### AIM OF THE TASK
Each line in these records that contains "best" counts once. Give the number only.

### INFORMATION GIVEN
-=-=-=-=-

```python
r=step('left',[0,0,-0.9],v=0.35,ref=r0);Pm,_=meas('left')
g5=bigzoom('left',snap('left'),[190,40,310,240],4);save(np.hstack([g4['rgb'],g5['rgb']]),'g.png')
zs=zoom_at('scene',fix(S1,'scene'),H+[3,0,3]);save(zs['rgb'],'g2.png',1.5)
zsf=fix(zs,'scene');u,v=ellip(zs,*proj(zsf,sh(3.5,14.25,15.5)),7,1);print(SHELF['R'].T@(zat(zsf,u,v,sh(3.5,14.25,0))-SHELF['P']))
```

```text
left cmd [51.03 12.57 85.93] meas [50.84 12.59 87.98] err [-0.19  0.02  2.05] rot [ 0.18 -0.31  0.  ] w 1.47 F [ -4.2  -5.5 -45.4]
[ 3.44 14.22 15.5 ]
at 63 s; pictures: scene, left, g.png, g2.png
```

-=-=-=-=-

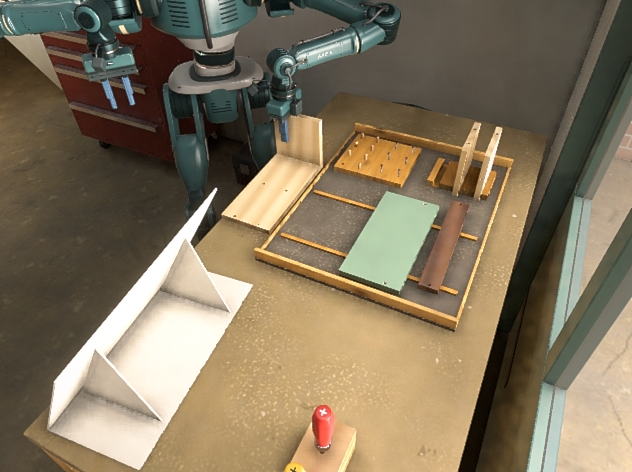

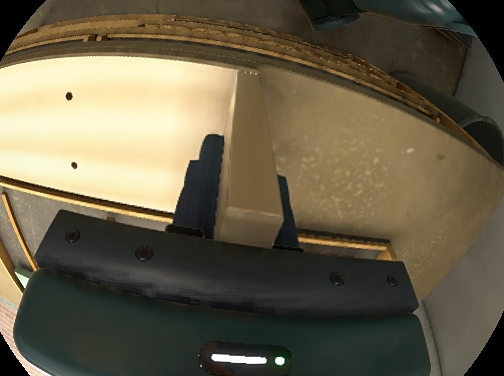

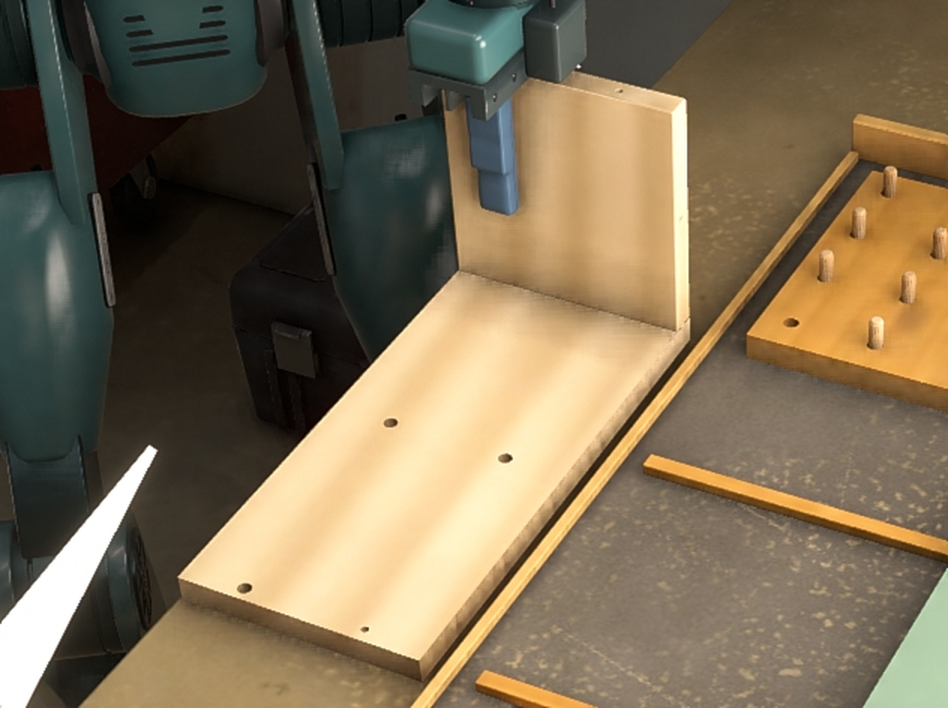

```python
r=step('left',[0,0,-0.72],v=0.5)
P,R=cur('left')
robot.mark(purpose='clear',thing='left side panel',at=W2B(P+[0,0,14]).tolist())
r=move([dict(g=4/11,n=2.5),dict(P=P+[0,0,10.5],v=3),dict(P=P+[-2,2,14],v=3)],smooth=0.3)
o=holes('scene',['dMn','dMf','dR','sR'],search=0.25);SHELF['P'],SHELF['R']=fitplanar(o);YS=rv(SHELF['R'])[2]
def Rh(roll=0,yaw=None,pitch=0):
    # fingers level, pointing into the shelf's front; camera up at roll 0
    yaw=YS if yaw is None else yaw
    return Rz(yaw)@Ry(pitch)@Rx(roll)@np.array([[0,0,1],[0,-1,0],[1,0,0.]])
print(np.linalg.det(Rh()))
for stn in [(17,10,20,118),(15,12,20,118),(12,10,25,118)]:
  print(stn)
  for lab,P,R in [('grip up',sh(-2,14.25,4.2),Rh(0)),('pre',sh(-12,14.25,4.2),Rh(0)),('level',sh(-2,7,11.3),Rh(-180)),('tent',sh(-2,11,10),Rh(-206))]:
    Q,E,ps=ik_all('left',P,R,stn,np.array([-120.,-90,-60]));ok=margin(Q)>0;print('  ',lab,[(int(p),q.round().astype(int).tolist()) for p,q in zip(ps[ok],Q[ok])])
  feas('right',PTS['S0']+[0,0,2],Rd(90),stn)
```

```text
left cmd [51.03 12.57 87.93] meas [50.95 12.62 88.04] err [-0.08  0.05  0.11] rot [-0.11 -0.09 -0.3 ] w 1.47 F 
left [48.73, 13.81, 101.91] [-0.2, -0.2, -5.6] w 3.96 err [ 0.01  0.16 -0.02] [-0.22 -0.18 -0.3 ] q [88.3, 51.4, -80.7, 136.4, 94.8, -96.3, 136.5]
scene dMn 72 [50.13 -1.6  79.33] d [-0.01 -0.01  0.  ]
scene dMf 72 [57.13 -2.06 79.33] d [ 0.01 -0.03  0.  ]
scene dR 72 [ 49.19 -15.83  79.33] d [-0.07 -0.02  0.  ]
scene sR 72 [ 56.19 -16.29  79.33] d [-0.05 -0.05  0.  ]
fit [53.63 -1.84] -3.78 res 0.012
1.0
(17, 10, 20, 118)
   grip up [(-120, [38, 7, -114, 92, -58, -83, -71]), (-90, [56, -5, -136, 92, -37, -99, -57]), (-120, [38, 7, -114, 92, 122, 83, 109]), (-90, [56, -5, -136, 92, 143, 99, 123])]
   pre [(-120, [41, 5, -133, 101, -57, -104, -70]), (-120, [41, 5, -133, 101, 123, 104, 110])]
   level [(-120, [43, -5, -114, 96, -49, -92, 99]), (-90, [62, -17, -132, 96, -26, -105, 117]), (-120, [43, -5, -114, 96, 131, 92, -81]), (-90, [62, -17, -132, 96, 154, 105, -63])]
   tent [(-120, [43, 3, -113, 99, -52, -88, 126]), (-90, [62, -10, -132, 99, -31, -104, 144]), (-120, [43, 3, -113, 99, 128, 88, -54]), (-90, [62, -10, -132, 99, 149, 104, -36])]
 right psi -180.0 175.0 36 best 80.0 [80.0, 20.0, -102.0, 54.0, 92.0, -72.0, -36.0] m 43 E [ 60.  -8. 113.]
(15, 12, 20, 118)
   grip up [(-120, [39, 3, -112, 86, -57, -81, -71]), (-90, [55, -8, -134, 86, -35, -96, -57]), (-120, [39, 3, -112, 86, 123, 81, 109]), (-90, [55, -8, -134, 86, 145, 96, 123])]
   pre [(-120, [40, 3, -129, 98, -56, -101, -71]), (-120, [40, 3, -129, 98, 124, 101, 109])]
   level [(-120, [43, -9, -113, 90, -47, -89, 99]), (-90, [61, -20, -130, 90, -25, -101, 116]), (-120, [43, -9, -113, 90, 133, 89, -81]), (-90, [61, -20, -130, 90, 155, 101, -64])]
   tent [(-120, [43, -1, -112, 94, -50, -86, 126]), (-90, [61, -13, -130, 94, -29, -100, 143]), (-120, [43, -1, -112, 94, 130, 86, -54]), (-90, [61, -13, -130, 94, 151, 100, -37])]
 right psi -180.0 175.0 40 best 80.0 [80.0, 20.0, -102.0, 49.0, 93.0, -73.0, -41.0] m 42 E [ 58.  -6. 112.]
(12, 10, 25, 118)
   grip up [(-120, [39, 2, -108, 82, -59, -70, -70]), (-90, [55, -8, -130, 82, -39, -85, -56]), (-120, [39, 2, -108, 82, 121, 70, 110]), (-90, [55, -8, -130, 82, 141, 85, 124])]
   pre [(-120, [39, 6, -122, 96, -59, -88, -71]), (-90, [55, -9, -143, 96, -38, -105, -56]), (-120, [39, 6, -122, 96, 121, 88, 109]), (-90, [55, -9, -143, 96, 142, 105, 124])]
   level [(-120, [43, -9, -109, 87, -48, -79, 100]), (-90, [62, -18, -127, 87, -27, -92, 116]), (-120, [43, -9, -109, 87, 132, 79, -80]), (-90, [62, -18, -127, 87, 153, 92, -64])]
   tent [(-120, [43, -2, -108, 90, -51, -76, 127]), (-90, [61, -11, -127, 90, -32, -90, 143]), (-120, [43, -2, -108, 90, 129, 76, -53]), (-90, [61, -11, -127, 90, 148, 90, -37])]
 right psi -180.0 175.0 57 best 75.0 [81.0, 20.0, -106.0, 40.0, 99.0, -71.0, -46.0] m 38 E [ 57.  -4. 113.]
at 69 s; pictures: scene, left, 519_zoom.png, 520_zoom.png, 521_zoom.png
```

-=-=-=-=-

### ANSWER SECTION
3